With bank stocks showing some stabilization, equity futures are taking the opportunity to rebound.  European stocks are all firmly higher this morning, and that comes despite what has been mostly a round of weaker-than-expected economic data as European Retail Sales, German Factory Orders, and Industrial Production in France all came in significantly weaker than expected.

With the Fed on Wednesday and Apple (AAPL) earnings after the close yesterday, you may have forgotten about today’s April Non-Farm Payrolls, but those numbers were just released.  Economists were expecting the total change in Non-Farm Payrolls to come in at 185K with the Unemployment Rate increasing to 3.6% from 3.5%.  The actual readings came in stronger than expected with payrolls increasing by 253K and the Unemployment Rate falling to 3.4%. Average hourly earnings were also two-tenths stronger than expected at 0.5% m/m.  One caveat to the stronger headline print, though, was that prior month readings were revised lower by about 150K.

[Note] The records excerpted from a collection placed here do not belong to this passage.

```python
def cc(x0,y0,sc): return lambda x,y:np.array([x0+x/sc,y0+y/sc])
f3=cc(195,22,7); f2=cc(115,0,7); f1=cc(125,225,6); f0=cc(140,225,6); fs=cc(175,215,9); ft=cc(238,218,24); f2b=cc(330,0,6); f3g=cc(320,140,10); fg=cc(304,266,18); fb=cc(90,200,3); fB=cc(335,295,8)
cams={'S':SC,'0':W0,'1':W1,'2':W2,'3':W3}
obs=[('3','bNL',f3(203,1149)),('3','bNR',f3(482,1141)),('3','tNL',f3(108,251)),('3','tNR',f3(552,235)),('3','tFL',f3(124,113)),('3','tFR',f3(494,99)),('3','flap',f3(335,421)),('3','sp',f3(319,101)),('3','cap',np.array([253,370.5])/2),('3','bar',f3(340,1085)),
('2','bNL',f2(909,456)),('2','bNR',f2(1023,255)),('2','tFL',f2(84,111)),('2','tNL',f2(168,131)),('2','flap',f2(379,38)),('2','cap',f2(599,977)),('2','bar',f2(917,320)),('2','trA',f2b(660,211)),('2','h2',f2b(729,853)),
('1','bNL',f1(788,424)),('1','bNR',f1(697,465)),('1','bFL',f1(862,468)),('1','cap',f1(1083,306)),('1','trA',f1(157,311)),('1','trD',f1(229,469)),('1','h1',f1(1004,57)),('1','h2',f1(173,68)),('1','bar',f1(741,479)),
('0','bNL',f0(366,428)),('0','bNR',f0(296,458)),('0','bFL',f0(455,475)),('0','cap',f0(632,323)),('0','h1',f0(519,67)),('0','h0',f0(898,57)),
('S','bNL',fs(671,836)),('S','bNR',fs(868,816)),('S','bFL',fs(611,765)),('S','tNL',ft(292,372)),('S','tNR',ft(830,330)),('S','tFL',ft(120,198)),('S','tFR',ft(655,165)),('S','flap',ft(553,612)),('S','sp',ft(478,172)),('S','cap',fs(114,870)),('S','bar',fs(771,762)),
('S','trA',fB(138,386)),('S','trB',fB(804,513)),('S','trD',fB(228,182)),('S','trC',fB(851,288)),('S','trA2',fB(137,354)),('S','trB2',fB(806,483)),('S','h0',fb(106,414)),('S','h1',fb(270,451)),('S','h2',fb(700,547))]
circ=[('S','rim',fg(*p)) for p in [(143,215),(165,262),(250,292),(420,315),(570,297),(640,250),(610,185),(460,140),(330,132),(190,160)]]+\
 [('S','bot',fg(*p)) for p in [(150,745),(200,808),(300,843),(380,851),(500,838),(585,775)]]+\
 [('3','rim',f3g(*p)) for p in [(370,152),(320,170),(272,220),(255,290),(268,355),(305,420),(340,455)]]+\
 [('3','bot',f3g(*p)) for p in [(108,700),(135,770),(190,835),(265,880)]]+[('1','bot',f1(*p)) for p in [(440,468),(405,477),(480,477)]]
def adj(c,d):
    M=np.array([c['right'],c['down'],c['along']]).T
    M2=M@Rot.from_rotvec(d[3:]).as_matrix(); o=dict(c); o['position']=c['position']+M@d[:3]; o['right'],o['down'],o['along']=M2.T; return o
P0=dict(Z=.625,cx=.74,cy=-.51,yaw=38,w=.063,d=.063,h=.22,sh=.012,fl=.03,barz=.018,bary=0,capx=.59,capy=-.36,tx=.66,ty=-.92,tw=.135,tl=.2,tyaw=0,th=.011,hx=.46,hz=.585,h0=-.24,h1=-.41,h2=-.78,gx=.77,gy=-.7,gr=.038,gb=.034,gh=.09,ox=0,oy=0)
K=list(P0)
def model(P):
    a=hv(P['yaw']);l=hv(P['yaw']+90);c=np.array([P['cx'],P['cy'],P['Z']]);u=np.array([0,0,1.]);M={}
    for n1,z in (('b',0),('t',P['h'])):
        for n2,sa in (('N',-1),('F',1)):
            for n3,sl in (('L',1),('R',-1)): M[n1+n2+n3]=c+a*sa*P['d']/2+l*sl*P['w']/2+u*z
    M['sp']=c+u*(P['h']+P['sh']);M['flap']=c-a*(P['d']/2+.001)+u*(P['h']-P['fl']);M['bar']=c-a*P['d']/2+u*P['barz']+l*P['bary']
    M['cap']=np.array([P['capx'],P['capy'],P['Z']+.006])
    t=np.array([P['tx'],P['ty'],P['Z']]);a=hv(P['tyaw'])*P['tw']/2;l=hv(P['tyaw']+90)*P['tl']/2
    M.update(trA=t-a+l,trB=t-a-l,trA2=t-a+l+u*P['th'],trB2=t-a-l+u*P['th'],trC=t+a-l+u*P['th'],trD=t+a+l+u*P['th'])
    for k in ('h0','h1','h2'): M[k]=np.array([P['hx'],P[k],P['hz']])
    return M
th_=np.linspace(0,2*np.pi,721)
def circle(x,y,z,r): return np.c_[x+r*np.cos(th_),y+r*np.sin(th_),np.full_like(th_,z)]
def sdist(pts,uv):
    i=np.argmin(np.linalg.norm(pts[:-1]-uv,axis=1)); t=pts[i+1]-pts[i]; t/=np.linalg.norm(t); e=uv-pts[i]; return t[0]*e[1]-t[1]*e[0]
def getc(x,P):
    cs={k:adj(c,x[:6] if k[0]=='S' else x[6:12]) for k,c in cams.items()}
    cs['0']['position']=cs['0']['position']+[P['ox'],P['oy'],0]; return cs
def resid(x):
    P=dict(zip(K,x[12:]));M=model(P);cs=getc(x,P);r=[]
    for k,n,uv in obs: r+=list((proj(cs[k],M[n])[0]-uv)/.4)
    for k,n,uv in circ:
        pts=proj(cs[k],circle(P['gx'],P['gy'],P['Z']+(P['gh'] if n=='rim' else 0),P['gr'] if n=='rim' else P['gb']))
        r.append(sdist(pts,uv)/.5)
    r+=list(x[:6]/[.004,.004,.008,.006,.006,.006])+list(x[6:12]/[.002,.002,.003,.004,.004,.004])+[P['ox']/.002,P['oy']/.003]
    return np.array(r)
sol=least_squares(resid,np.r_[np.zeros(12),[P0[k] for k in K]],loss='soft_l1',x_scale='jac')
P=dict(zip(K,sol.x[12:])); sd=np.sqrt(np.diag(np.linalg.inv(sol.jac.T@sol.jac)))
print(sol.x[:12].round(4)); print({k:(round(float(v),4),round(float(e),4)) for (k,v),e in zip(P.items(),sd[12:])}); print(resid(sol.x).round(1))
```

The monthly payrolls report has been important because, in its quest to bring down inflation, the Federal Reserve has been on a mission to crush employment.  Because of that, the chart below continues to give members of the committee nightmares.  While other areas of the economy have clearly shown signs of rolling over, up until recently, employment has been humming along.  Recently, we have started to see some signs of cooling as jobless claims (after a major revision) have been trending higher while JOLTS has been rolling over, but the Non-Farm Payrolls report has been another story.  With this month’s stronger-than-expected print, we have now seen a record 13 straight months where the headline change in Non-Farm Payrolls was better than expected.